Water level variations in the Neuse and Pamlico Estuaries,North Carolina due to local and remote forcing

Water level time series records from the Neuse and Pamlico River Estuaries were statistically compared to local and distant wind field data, water level records within the Pamlico Sound and also coastal ocean sites to determine the relative contribution of each time series to water levels in the Neuse and Pamlico Estuaries. The objectives of this study were to examine these time series data using various statistical methods (i.e. autoregressive, empirical orthogonal function analysis (EOF), exploratory data analysis (EDA)) to determine short- and long-time-scale variability, and to develop predictive statistical models that can be used to estimate past water level fluctuations in both the Neuse Estuary (NE) and Pamlico Estuary (PE). Short- and long-time-scale similarities were observed in all time series of estuarine, Pamlico Sound and subtidal coastal ocean water level and wind component data, due to events (nor'easters, fronts and tropical systems) and seasonality.
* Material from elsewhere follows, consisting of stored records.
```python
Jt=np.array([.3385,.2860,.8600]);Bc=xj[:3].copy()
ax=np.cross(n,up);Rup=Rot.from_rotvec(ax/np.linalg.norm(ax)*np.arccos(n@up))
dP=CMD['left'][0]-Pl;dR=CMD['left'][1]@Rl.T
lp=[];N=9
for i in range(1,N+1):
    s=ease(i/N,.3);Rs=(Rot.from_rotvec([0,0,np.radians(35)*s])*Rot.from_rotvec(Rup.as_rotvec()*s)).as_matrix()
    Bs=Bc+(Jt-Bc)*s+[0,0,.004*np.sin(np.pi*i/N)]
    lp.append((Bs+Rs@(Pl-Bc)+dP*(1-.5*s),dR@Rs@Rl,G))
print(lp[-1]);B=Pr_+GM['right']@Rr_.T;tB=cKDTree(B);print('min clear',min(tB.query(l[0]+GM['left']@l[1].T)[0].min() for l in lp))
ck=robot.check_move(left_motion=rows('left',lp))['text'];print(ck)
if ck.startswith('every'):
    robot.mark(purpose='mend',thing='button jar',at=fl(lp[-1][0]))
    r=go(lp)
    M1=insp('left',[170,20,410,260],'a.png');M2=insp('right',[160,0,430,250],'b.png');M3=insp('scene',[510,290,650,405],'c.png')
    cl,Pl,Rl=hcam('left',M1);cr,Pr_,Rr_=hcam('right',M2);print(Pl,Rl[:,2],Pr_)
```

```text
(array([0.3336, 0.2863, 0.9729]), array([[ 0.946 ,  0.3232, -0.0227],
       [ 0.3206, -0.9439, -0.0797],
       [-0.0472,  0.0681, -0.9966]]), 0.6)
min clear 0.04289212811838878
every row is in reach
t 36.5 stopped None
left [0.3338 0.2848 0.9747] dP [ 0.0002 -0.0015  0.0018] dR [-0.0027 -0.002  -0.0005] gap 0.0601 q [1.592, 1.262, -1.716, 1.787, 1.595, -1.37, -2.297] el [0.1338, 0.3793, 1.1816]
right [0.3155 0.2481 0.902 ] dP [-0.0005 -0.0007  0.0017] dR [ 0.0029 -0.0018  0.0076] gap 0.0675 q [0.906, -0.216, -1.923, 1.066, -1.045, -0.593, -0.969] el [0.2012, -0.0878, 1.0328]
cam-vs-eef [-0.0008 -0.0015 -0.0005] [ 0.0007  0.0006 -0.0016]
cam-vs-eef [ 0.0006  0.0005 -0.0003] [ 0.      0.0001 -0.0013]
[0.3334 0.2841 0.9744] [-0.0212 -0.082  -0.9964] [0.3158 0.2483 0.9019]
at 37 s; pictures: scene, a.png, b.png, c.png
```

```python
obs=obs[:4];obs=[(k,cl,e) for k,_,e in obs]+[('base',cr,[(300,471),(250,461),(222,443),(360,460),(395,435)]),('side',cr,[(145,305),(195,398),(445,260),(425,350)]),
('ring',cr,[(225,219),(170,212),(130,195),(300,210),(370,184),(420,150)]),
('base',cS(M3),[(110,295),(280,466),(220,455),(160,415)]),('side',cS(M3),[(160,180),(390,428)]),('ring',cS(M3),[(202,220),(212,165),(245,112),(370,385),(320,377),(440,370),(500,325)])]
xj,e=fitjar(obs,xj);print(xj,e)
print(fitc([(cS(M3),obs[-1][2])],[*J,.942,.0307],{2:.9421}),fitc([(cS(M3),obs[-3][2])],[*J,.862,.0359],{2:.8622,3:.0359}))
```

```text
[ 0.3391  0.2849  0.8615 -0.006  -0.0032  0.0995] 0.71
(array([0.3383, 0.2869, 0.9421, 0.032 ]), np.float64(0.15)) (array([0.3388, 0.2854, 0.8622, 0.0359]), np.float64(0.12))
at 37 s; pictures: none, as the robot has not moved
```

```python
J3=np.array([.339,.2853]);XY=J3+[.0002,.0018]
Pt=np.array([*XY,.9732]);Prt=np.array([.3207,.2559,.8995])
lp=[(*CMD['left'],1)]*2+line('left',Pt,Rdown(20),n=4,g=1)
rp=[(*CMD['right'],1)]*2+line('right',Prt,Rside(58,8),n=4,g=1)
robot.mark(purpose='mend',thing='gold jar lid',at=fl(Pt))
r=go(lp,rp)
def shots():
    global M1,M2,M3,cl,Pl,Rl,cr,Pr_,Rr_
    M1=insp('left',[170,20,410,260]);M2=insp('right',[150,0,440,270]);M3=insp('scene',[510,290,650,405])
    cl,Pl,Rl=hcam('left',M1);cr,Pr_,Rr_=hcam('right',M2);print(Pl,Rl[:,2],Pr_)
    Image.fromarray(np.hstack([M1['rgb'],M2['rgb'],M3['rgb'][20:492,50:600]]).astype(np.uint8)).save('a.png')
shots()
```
Empirical orthogonal function analyses revealed a strong coastal ocean and wind field contribution to water level in the NE and PE. Approximately 95% of the variation was captured in the first two EOF components for water level data from the NE, sound and coastal ocean, and 70% for the PE, sound and coastal ocean. Spectral density plots revealed strong diurnal signals in both wind and water level data, and a strong cross correlation and coherency between the NE water level and the North/South wind component. There was good agreement between data and predictions using autoregressive statistical models for the NE (R² = 0.92) and PE (R² = 0.76). These methods also revealed significant autoregressive lags for the NE (days 1 and 3) and for the PE (days 1, 2 and 3). Significant departures from predictions are attributed to local meteorological and hydrological events. The autoregressive techniques showed significant predictive improvement over ordinary least squares methods. The results are considered within the context of providing long time-scale hindcast data for the two estuaries, and the importance of these data for multidisciplinary researchers and managers.     

Uranium-thorium enrichment in alkali olivine basalt magma — Simpson Islands dyke,Northwest Territories Canada

Uranium, thorium and potassium show parallel trends of geochemical enrichment in a differentiated dyke exposed on the Simpson Islands, in Great Slave Lake, Northwest Territories, Canada. Uranium ranges from 0.46 to 4.5 ppm, thorium from 2.2 to 22.6 ppm and K₂O from 0.81 to 8.00%. The correlation coefficient between U and K₂O is +0.985.The dyke is composite, with an early phase of olivine gabbro and the main phase ranging from gabbro to syenite. The inferred parental magma is a potassic olivine basalt. The proposed petrogenetic scheme includes partial melting (5% or less) of upper mantle, gravitational differentiation of the melt within the upper mantle and progressive intrusions of mafic to felsic fractions into a dilational fracture related to the rifting of the Athapuscow aulacogen 2200 m.y. years ago. The uppermost (eastern) levels of intrusion have been removed by erosion. Magmatic concentration of uranium and thorium beyond the levels reported may have occurred in the latest differentiates.     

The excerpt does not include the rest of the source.